Girts Valdis Kristovskis, nouveau chef de la diplomatie lettone. DR
Peut-on soigner les Russes comme les Lettons ? Pour Girts Valdis Kristovskis, nouveau chef de la diplomatie lettone, la réponse est non. C'est du moins ce qui ressort de sa correspondance privée avec un médecin, qui a fini sur internet. Dérapage qualifié de « provocation » par le ministre, qui s'est toutefois dit favorable à des relations de « bon voisinage » avec la Russie. Si elle n'a pas dégénéré en conflit diplomatique avec Moscou, qui déplorait toutefois « des propos laissant un arrière-goût amer », l'anecdote a déjà engendré une crise politique, l'opposition ayant exigé la démission du ministre.
Elle témoigne surtout du niveau de crispation qui règne dans cette petite république des pays baltes de 2,3 millions habitants dont 44% de russophones, parmi lesquels on dénombre environ 335.000 d'apatrides d'origine russe.

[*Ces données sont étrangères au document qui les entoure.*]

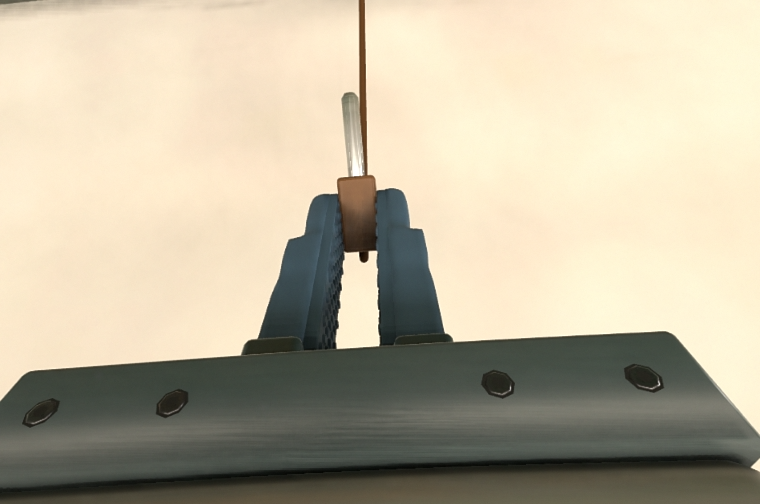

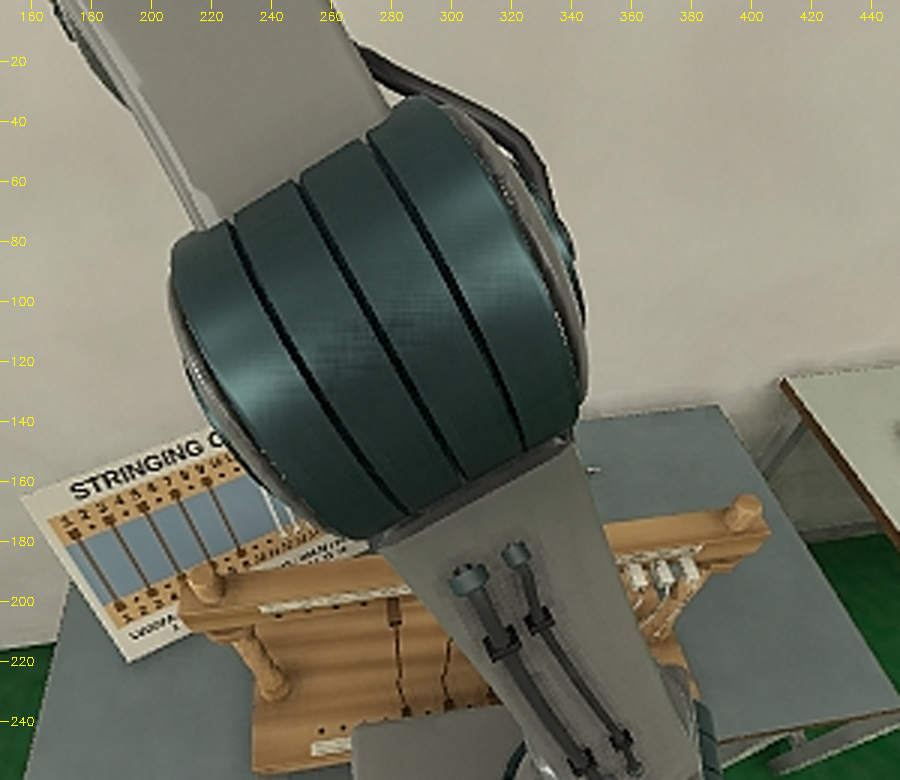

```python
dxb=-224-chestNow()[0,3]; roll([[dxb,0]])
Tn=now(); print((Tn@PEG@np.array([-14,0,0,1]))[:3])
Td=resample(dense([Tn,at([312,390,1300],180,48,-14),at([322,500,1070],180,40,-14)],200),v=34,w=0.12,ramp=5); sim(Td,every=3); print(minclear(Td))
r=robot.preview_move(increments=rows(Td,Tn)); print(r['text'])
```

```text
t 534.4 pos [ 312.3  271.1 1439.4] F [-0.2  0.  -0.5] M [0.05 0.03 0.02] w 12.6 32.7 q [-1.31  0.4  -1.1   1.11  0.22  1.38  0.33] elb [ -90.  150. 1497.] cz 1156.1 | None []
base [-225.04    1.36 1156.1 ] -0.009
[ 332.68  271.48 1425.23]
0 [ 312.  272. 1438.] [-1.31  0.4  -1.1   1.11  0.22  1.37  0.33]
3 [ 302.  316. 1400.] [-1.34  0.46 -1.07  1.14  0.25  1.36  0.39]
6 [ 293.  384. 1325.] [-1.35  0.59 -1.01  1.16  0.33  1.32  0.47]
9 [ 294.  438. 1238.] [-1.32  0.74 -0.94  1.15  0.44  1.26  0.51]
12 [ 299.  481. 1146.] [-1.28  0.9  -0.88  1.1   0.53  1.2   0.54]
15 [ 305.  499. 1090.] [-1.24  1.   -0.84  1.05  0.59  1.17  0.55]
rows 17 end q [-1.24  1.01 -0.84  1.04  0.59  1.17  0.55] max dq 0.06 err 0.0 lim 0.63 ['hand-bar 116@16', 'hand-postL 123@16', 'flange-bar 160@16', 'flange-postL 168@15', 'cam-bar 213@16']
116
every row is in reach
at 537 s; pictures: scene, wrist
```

L’Estonie, avec 1,4 millions d’habitants dont près du tiers sont russophones et 160.000 apatrides, n'échappe pas à cette problématique héritée du démantèlement de l'URSS. Le poids politique croissant des russophones, particulièrement palpable en Lettonie, s'est traduit par l'arrivée du parti Centre de l'harmonie, chargé de défendre leurs intérêts, en deuxième position des élections législatives d'octobre dernier. Une nouvelle onde de choc, après qu'un candidat du parti, Nil Ouchakov, était devenu le premier maire russophone de la capitale, Riga.

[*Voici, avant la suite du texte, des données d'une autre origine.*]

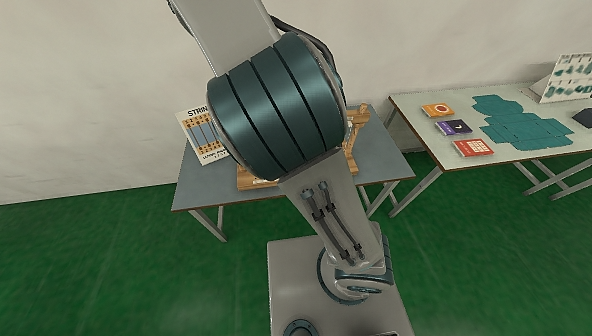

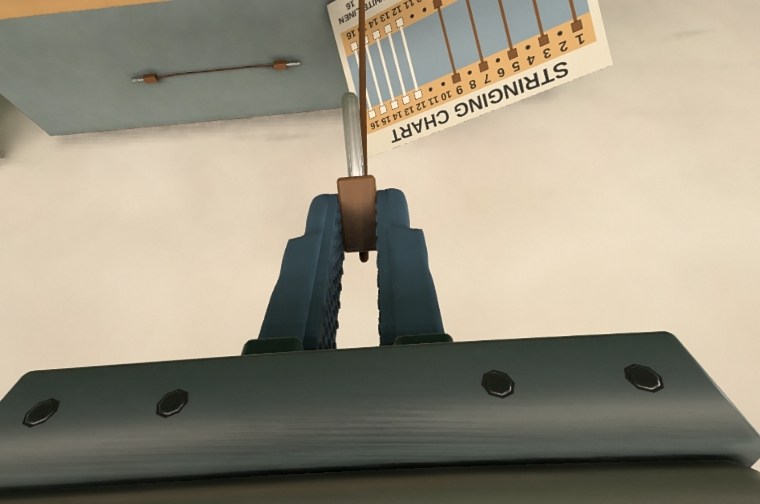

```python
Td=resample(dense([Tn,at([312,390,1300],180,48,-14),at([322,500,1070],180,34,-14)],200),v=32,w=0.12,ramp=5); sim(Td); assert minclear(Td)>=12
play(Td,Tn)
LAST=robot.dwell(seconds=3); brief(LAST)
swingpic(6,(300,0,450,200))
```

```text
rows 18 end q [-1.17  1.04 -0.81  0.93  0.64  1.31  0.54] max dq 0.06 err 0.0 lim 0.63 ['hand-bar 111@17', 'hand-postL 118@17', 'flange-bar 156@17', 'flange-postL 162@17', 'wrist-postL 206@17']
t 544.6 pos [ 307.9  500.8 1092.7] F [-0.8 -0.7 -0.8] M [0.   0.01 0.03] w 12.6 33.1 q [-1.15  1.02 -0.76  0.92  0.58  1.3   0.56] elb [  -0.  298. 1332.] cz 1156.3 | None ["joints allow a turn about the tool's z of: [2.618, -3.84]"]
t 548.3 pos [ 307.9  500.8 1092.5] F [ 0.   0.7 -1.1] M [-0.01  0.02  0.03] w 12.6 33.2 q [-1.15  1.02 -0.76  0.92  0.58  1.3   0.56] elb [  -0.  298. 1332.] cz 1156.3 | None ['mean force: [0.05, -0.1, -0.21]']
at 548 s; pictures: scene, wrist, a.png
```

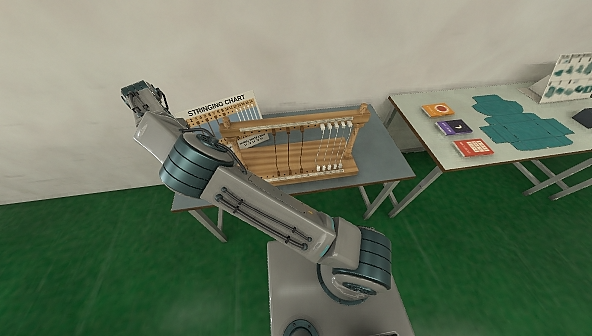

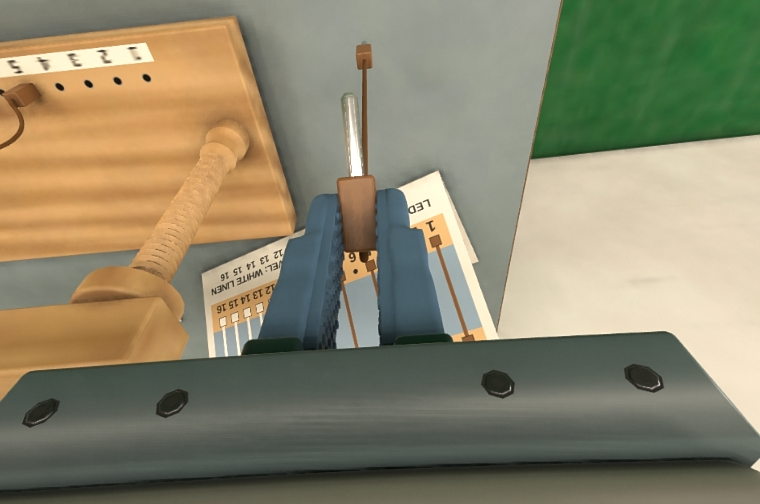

Face à cette situation, les crispations se multiplient. Le 8 novembre, un ancien SS, Visvaldis Lācis, a pris la tête de la commission du parlement de Lettonie chargée du respect de la loi pour la citoyenneté dans le pays. Un symbole d'un goût douteux pour les 10% de la population qui n'ont pas de citoyenneté, la loi ne l'octroyant qu'aux habitants dont les ancêtres vivaient dans le pays avant son intégration à l'URSS en 1940.
L'histoire en otage
Désireux de renforcer leur jeune identité nationale, les pays baltes ressentent avec un mélange de crispation et d'inquiétude le poids politique croissant des russophones, qui ont notamment élu des députés européens afin de se faire entendre. Loin d'alléger les tensions, la diplomatie russe n'hésite pas à instrumentaliser ce dossier, en appelant régulièrement l'Union européenne à s'atteler à ce problème. « L'existence - au cœur de l'Europe civilisée - d'un groupe de pays dont un grand nombre d'habitants sont déclarés non-citoyens est une anomalie », avait insisté le chef de la diplomatie russe Sergueï Lavrov en février 2010.

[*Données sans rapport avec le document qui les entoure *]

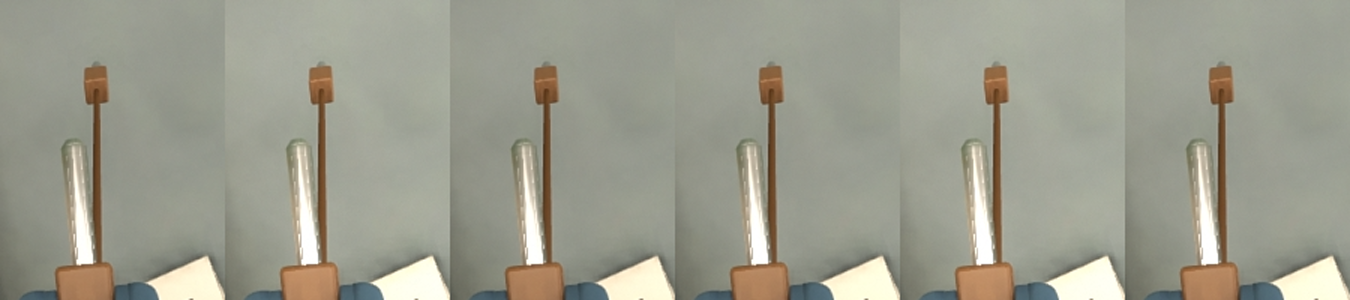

Depuis la chute de l'Union soviétique, les relations entre Moscou et les républiques baltes sont pour le moins tendues. Devenus membres de l'OTAN et de l'UE, les trois pays ont engagé plusieurs joutes autour des symboles soviétiques ces dernières années. La tension avait culminé en 2007, quand les autorités estoniennes annonçaient leur volonté de déplacer hors du centre-ville la statue du soldat soviétique de Tallinn, provoquant des émeutes qui avaient fait un mort. Plus dérangeant, les autorités lettones affichent une certaine tolérance envers les défilés d'anciens SS dans le centre de Riga. L'Union européenne garde un silence gênant, tandis que la Russie charge régulièrement à l'ONU en soumettant des projets « condamnant la glorification du nazisme, y compris des anciens membres de la Waffen SS, ainsi que la profanation des monuments dédiés aux combattants antifascistes », avec en ligne de mire ses voisins baltes.
L'économie en question
Au-delà des symboles, les joutes russo-baltes ont des conséquences très concrètes dans le domaine économique. La Russie a notamment lancé une politique visant à réduire au maximum sa dépendance vis-à-vis de ses anciens satellites, en choisissant notamment de développer les ports russes de la Baltique au détriment de leurs homologues baltes. Un coup dur pour de petites économies jouant un rôle de maillon de transit dans les échanges entre la Russie et l'UE.
Autrefois intégrées au circuit commercial de l'URSS, les républiques baltes ont dû s'adapter rapidement à un nouvel espace, en privilégiant les échanges avec l'UE. La rupture avec le voisin russe a poussé les trois pays à miser sur la globalisation financière à corps perdu, avec toutes les dérives que celle-ci supposait. La crise mondiale a toutefois mis à nu les fragilités des anciens « tigres baltes » ainsi que les limites de la solidarité européenne, en ramenant les économies d'une dynamique de spéculation effrénée à plus de sobriété. Le risque d'une fragmentation politique de la Lettonie sur des lignes ethniques pourrait compliquer un peu plus le rétablissement d'un pays dont l'économie a connu la plus forte récession de l'Union européenne.